I think I might end up registering for the December LSAT but that would just make me uncomfortable because then I'd be afraid I'd be cutting it close with admissions. By then most students have applied and law schools are in the middle of their evaluations. It's just—I'm stressing and though I am trying not to I can't help but feel like I won't do well again. Should I planned on stopping a week before the test to fully reboot, but if i keep scoring in the 140s before i do that's all I'll think about in the week that I take off. I don't know if anyone has any tips on how to combat this type of mentality but if you have any I'd love to hear it.

Comments

  • LSATcantwinLSATcantwin Alum Member Sage
    edited September 2017 13286 karma

    My advice - breath. I could feel the frantic panic in your post. My first suggestion is to take some time and calm yourself down mentally. The test is what matters - applications come next. Focus on the now.

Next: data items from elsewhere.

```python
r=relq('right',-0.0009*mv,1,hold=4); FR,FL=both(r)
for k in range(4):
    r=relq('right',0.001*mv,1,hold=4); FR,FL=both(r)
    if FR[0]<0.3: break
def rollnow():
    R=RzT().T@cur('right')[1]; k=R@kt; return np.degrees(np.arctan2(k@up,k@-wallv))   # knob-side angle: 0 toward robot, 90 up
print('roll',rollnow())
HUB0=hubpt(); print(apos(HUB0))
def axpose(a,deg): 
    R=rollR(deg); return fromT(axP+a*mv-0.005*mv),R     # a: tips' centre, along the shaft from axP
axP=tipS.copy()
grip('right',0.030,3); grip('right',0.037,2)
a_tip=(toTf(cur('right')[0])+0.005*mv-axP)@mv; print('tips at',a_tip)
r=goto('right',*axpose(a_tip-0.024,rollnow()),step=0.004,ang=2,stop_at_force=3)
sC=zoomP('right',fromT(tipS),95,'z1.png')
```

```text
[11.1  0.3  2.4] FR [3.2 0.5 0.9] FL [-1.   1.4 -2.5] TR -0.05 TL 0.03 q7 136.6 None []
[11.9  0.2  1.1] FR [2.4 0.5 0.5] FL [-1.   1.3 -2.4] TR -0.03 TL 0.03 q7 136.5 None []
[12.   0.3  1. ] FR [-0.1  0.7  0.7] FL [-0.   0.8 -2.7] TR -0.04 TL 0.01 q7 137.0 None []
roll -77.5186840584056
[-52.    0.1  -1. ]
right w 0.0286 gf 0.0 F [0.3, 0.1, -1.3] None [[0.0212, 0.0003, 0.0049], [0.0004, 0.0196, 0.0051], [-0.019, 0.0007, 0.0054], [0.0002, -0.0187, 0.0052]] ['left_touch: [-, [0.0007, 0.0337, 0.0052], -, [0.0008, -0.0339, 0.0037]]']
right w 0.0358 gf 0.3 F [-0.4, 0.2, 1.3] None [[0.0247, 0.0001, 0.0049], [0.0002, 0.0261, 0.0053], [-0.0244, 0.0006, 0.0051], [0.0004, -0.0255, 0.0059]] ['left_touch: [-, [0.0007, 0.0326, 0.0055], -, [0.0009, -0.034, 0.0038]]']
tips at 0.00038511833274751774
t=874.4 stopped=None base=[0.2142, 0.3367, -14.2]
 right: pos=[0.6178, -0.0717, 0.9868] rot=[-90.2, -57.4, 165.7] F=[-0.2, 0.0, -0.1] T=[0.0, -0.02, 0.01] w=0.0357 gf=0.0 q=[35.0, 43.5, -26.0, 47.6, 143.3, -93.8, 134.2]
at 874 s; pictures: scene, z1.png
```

    That being said, logic games can get rusty fairly quickly. The way to get the rust off is to do more of them. Not 100 games a day, but maybe 2/4 games a day. Get use to the inferences again. Get use to making game boards and the different kinds of questions. It will come back, but don't let panic get the best of you.

    Focus on treating yourself nicely for the next two weeks. You've worked your ass off so relax a bit. Stop worrying about score and just keep yourself refreshed on the material.

    Come test day go in determined. Go in knowing you know what to do. Go in knowing that any curve they throw you are prepared for. This is how you get past these feelings in my experience.